第5章 請表明你的态度 請問,怎麽才算是指認……
第5章 請表明你的态度 請問,怎麽才算是指認……
嘶喊戛然而止,爆炸聲嘭地響起,無數的啤酒蓋炸出,像噴泉一樣,叮叮當當掉了一地。
一個啤酒蓋晃悠悠滾在光滑的金屬地板上,撞到了白鹄腳,碰瓷般,打了個轉,朝上倒下。
工作人員保持着萬年不變的微笑,道:“很遺憾,你們沒有抽取到特殊獎勵。
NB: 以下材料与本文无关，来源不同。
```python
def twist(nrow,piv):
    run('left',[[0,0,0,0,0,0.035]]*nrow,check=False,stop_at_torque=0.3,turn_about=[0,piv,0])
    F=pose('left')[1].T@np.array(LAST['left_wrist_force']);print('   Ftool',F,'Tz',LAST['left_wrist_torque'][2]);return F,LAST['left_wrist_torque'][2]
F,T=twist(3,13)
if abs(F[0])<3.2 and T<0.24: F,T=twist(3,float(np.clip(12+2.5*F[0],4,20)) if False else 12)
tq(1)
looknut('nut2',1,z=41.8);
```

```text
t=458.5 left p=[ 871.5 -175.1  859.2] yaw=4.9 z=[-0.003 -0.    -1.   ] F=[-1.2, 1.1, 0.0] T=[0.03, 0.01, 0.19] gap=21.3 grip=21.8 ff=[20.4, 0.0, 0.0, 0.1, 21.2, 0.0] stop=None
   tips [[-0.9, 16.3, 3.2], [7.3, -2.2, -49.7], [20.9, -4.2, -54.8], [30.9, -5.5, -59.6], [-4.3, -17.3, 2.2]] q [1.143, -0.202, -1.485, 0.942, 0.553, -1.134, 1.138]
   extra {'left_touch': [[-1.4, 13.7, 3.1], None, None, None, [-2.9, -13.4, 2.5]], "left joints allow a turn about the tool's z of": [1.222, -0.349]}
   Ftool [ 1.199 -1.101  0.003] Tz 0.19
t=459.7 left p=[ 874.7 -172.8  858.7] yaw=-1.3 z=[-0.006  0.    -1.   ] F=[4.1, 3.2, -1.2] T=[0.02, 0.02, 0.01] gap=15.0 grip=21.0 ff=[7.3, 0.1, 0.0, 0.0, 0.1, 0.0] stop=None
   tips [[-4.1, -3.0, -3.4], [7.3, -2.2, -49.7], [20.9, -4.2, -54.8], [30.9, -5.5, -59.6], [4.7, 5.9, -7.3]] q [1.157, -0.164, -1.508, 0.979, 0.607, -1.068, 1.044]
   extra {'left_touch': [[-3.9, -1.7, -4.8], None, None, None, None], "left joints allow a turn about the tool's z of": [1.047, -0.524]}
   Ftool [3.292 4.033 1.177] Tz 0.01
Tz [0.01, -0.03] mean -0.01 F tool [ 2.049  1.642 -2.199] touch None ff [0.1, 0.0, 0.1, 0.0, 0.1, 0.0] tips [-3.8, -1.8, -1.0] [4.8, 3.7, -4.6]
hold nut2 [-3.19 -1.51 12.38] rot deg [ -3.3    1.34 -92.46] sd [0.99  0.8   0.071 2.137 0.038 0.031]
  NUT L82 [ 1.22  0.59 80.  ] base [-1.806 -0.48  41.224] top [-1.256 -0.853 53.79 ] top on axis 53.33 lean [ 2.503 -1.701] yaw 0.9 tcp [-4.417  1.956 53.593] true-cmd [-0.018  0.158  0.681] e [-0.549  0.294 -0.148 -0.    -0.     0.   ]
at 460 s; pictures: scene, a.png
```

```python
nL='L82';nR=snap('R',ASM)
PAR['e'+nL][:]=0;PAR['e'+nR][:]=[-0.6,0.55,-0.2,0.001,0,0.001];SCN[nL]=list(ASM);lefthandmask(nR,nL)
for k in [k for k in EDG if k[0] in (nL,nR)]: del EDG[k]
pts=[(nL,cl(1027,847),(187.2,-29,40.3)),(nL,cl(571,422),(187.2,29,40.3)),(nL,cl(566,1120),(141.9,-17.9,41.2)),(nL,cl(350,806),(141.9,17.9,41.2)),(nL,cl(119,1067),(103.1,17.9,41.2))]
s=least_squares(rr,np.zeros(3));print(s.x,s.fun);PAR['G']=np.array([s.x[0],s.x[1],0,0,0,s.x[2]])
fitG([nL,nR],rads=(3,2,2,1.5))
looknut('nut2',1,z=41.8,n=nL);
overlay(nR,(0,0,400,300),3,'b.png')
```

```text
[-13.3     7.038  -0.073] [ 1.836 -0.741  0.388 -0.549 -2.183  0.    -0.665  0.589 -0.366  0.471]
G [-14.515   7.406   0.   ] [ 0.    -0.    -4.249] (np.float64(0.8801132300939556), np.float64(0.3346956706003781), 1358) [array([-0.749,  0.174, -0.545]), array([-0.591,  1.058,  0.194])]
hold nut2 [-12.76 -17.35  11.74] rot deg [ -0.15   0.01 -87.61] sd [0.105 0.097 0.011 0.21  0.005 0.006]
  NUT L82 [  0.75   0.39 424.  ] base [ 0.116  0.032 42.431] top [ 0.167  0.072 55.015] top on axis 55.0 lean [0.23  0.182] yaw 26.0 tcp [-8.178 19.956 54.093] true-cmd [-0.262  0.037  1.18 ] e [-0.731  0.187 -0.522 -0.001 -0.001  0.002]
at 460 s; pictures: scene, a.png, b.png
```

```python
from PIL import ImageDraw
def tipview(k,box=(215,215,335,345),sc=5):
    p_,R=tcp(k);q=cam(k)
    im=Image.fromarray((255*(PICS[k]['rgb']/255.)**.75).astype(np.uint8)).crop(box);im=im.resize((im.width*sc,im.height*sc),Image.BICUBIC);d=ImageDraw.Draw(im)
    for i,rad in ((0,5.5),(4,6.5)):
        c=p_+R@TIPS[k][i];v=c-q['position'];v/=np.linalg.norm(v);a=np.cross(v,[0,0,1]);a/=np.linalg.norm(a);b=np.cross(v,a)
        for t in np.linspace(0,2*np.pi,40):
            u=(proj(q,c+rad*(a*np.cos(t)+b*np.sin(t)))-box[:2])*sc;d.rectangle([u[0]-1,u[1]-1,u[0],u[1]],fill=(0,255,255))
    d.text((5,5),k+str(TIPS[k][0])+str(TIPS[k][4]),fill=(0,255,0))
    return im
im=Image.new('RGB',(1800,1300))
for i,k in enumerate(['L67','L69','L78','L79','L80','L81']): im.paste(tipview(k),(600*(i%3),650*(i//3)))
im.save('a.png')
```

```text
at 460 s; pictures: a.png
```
”
同時,“叮”一聲,第一個729時過去了。
這場鬧劇出現得莫名其妙,結束的也莫名其妙。
無論究竟如何,啤酒肚是演員這件事無可置疑,但他的态度太過奇怪了。
盡管之後細細盤查他也總會被揪出來,可他就這樣無理由地慌張爆出了自己的身份自己的不對勁,總覺得像是被誰操控了一樣。
這個時候,只有還在打轉的啤酒蓋還在敲着響。
原本因為那些夢幻色彩而緩和的氣氛,全都凝固住了。
雖然爆炸出來的不是血肉,但那錐心泣血的話深深紮根在了他們的腦子裏。
這到底算不算合力謀殺了一個人呢?
他們真的是兇手嗎?
他們殺死了一個人嗎?
他們才剛剛離開外界不到半個小時,才只是這樣短的時間。
沒人會做得到在這半個小時的時間,甘願從社會良好公民成為一個殺人犯,盡管那也許不是人。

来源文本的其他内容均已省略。